150. La première semaine de septembre, on défendit aux bouchers de vendre sur le pont Notre-Dame, et ils commencèrent à le faire en la halle de Beauvais, au Petit-Pont, à la porte Baudet, et une quinzaine de jours après commencèrent à vendre devant Saint-Leufroy, au Trou-Punais.

151. Cette semaine-là, il fut décrété et proclamé que nul sergent à cheval ne devait demeurer en dehors de Paris, sous peine de perdre son office.

152. Cette même semaine, il fut aussi proclamé que les étals de boucherie seraient attribués au plus offrant, au profit du roi, et que lesdits bouchers n’y bénéficieraient plus de franchise.

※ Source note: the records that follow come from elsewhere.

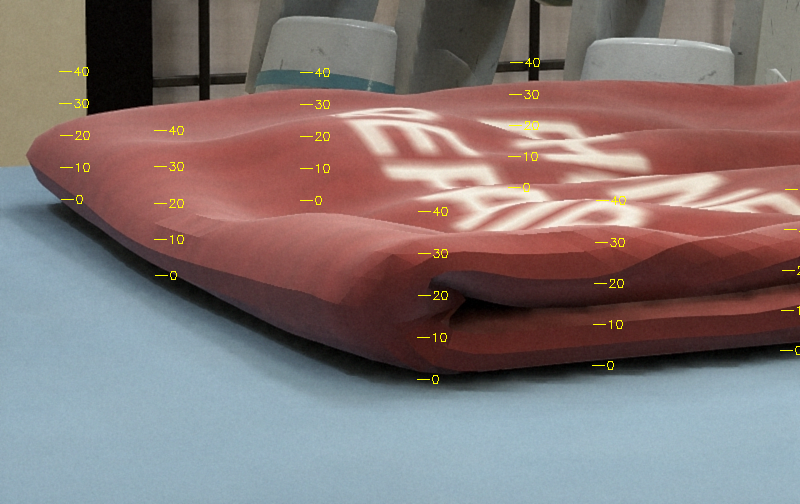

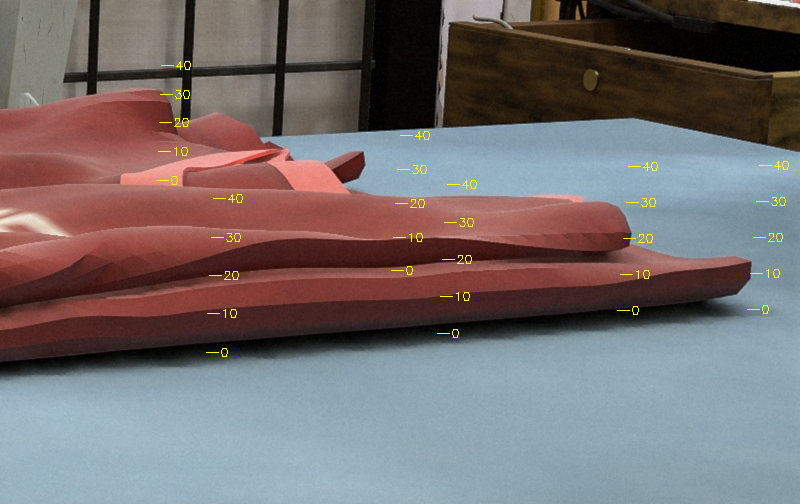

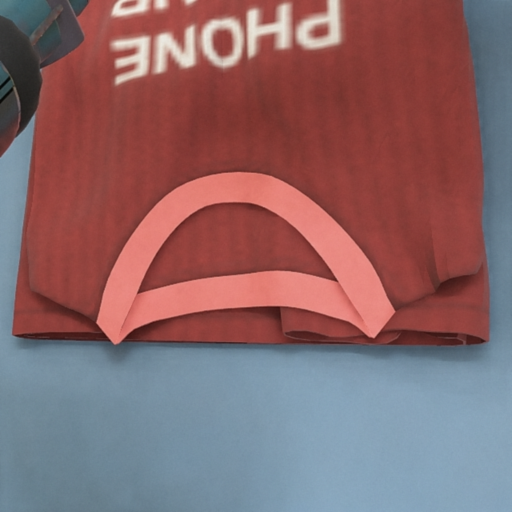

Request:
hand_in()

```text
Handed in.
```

153. Au mois d’octobre suivant, on commença les travaux de la boucherie près du cimetière Saint-Jean ; et quand elle fut achevée, ceux de derrière Saint-Gervais vinrent s’y installer, le premier dimanche de février suivant.

NOTES

souffrant : En fait, il était sujet à des crisses de folie, qui allaient en s’aggravant.

l’empereur : Sigismond, Empereur de Luxembourg, parent de Charles VI.

hommes de bien : Deux hommes que “Le Bourgeois”, partisan des “Bourguignons” considère, lui, comme “honorables”.

qu’un pied : Il était en fait boiteux de naissance.

enlevées : Ces chaînes étaient le symbole du pouvoir municipal de Paris ; de ce fait on les faisait enlever en guise de punition. Mais dans ce cas, elles furent remises en place deux jours après, ce que “Le Bourgeois” se garde bien de mentionner !

se baigner : Pour empêcher quiconque de s’enfuir par la Seine, et de communiquer avec des ennemis des Armagnacs.

Trou-Punais : Ou “Trou-Puant”. Il y avait à Paris à l’époque plusieurs de ces cloaques, où s’entassaient les immondices et les sang provenant des abbatoirs.